Chia seed cranberry walnut bars

So after eating a lot of sugary goodness last week, I decided that I needed to eat something healthy. Healthy but still delicious. I had seen a recipe for chia seed bars on runeatpdx, which is one of the blogs that I follow. I am not a runner but I do enjoy the recipes for healthy food. When I first saw the picture I immediately thought the chia bars looked good.

But chia seeds? What are chia seeds? The only chia seeds I could think of were the cha cha chia plant I had growing up and how I never got it to grow. I was skeptical so I did a little more research. First off they don’t taste like anything so if you add them to a recipe it wont change the flavor. Chia seeds get jelly when added to a liquid so they can be used as a substitute for egg in some recipes. And most important of all they are very good for you providing omega 3 fatty acids than a serving of salmon, and more calcium than a serving of milk. Which for me, a woman who doesn’t eat fish and is lactose intolerant is music to my ears.

So anyway, back to the chia bars. This bars are very easy to make and are a good healthy snack. I think they could be very versatile. So I definitely think these are going to be my go to work snack.

Where to buy chia seeds:

You should be able to buy them at any grocery store in the health/natural section. I bought a bag of Bob’s Red Mill brand at Fred Meyer. It was only 9 dollars.

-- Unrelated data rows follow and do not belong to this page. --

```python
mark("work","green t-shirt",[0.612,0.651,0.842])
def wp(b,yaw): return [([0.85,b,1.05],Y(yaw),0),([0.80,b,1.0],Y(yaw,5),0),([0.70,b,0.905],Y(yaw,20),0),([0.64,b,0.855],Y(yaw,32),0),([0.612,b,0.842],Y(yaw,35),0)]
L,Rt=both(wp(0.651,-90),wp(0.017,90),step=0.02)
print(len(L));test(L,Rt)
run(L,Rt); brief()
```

different combination ideas

  • use orange juice instead of lemon juice and use cranberries and walnuts
  • raspberries and pecans
  • all nuts no dried fruit
  • dried mango pieces and macadamia nuts
  • fresh pears and walnuts
  • basically any dried fruit and nut combo you can imagine

Chia Seed Cranberry Walnut bars


  • 3 tablespoons chia seeds
  • 6 tablespoons fresh lemon juice (approx 1.5 lemons)
  • 1.5 cups regular oats, ground into a flour in food processor
  • 1/2 cup regular oats (not ground)
  • 1 tsp baking powder
  • 1/2 tsp kosher salt
  • 1.5 cups unsweetened shredded coconut + additional for sprinkling
  • 2 tablespoons lemon zest
  • 1/2 cup unsweetened applesauce
  • 1/3 cup honey*
  • 4 tablespoons coconut oil, melted
  • 1/4 cup walnuts
  • 1/2 cup dried cranberries


1. Preheat the oven to 350F. Line an 8 inch square pan with parchment paper*.

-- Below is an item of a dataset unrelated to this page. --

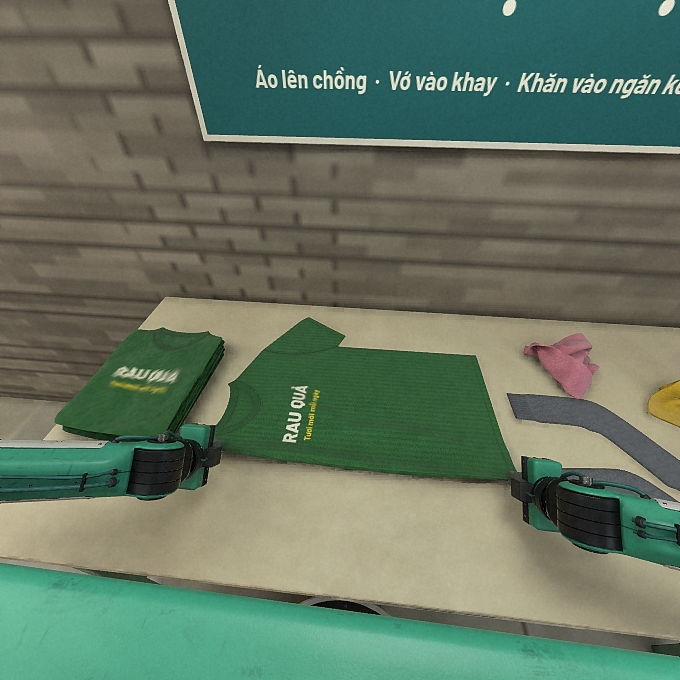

2. In a small bowl, mix together the chia seeds and lemon juice. Set aside to gel up while you prepare the rest of the ingredients. Take your 1.5 cup of oats and process them in food processor until a flour forms.

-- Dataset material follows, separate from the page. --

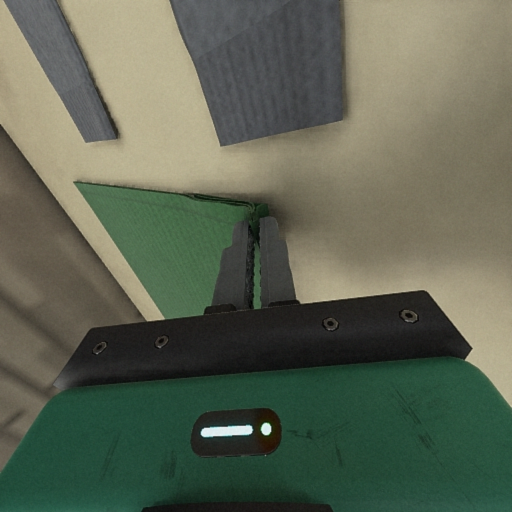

3. In a medium bowl, mix together the oat flour (regular oats processed into a flour), baking powder, 1/2 cup regular oats, kosher salt, lemon zest, dried cranberries, pistachios, and shredded coconut.

4. In another small bowl, whisk together the melted coconut oil, applesauce, and agave nectar. Mix in the gelled up chia seed mixture until combined.

5. Add wet to dry and stir well until blended. It will take a while to mix it thoroughly. Scoop the mixture into the prepared pan and spread out smoothly with a spatula. Sprinkle additional coconut on top before baking.

6. Bake for about 20 minutes at 350F until golden around the outer edge. It will very lightly spring up when pressed.

7. Cool in pan for about 10 minutes before transferring onto a cooling rack for about 30 minutes. Cut into 16 squares. Approx 200 calories per square.

Here is the original recipe without the changes I made to it.


I used honey in the recipe, but you can switch it out for agave nectar.

I, for some reason don’t have a 8in pan so I just used a 8x 10 casserole pan, and they still turned out great.